Prosecution: Democrat says Trump’s lawyers misrepresented the scientist’s argument

House accountability leaders spent much of the opening session undermining one of the most important arguments of former President Donald J. Trump’s attorneys: that the lawsuit itself is unconstitutional.

Democrats stated early on that the president can be brought to justice even if they commit crimes in office, even if they no longer serve. This power, they say, is necessary to hold presidents accountable for violations committed in their last weeks and to avoid responsibility by resigning.

Most jurists, including some leading Conservatives, agree that a former president can be brought to justice even after he leaves the Senate, a point that Democrats have captured in their remarks. Colorado representative Joe Neguse noted that Brian Kalt, a lawyer who has been cited several times by Trump’s attorneys, has publicly disputed the portrayal of a legal journal article on the subject of persecution of former officials.

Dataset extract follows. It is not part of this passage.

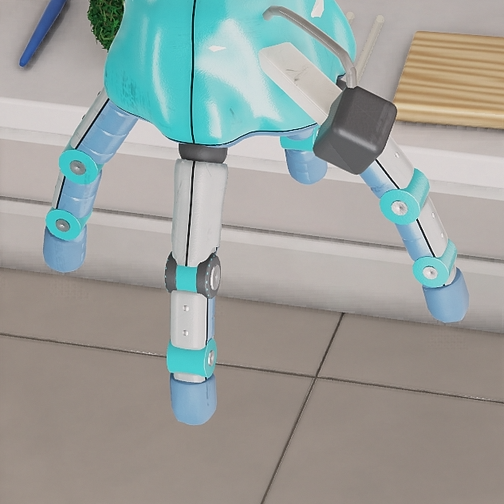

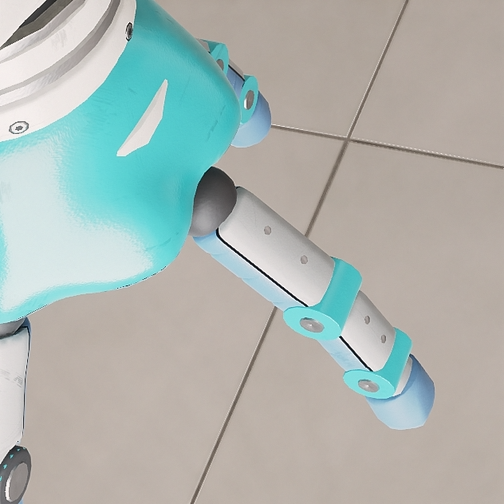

“Very badly they falsify what I wrote” tweeted Mr. Kalt, Professor of Law at Michigan State University. “My article presented all the evidence I found on both sides, so they had to use a lot of things fairly. They didn’t have to be that way and they were misleading.

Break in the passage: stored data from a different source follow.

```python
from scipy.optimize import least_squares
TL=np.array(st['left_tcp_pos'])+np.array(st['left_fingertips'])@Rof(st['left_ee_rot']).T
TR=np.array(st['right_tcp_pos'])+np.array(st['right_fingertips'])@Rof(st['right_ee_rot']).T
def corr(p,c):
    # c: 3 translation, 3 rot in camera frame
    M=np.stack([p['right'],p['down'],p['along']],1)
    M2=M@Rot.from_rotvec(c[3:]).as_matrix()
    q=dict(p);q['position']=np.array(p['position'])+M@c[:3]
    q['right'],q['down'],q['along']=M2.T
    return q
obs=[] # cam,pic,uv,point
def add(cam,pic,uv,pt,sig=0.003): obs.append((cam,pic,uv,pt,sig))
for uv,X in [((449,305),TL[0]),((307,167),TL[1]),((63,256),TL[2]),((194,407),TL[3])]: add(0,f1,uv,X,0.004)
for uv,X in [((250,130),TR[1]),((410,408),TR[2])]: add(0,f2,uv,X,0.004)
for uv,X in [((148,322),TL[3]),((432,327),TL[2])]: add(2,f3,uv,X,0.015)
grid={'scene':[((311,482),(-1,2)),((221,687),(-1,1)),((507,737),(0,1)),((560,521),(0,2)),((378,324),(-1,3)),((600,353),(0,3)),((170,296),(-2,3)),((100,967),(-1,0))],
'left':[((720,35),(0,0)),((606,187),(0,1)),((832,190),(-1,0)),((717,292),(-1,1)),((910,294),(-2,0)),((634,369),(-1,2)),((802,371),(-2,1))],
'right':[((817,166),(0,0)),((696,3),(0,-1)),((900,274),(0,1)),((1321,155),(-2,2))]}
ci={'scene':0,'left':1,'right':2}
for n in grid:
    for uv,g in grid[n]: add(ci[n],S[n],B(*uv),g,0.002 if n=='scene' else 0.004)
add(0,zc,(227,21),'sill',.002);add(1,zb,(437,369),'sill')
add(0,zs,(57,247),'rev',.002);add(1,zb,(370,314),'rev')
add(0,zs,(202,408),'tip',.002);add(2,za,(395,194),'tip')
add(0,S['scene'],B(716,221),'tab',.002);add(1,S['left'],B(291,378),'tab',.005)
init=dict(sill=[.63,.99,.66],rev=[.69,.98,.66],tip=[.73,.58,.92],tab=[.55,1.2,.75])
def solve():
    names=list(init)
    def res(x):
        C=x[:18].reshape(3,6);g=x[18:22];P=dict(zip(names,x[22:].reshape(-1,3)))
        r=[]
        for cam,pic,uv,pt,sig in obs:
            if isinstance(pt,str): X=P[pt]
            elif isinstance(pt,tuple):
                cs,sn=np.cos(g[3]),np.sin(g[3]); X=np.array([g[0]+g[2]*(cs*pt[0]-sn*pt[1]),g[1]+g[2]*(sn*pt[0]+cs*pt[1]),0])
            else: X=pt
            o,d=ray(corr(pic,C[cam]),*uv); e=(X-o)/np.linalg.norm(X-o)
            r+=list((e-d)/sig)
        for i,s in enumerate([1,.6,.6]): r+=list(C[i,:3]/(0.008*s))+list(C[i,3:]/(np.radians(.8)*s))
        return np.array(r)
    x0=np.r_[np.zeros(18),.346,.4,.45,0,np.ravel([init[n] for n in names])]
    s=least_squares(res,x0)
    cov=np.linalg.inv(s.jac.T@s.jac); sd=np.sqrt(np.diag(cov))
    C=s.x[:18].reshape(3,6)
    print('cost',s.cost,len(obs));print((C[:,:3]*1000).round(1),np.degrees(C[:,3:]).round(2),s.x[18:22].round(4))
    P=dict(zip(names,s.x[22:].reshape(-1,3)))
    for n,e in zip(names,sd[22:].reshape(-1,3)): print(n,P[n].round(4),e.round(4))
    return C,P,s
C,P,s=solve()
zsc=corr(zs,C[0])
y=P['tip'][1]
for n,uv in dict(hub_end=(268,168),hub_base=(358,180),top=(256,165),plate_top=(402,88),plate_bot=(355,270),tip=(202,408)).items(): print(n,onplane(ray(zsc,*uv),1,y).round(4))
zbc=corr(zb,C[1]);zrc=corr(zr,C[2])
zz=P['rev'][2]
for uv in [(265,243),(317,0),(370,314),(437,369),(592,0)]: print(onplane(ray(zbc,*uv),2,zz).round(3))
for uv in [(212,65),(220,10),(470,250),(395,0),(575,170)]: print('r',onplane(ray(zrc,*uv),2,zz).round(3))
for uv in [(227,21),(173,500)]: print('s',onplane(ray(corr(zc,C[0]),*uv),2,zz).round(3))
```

Mr. Trump’s attorneys cite Mr. Kalt’s article 15 times in their presentation on defense of prosecution. His work is an exhaustive analysis of accountability after leaving office, which ultimately concludes that there is a well-founded historical, legal, and constitutional basis for such action. Last month, Mr Kalt was one of more than 170 constitutional scholars who signed a letter arguing that the former president could be convicted in a prosecution proceeding even though he was no longer in office.

“Professor Kalt’s position – which they should have known because it is quoted briefly in the article – is that removal” is not the only end to prosecution, “said Mr. Neguse. “

“This key constitutional scholar, relied on by President Trump, has laid the groundwork for it,” Mr. Neguse told the Senate.

Almost all Senate Republicans voted in the proceedings last month, arguing that the constitution forbids bringing a former president to justice. The decision, which focuses on the process, will allow Republicans and the president’s lawyers to avoid the narrower political issue of Mr. Trump’s role in inciting the January 6 attack on the Capitol.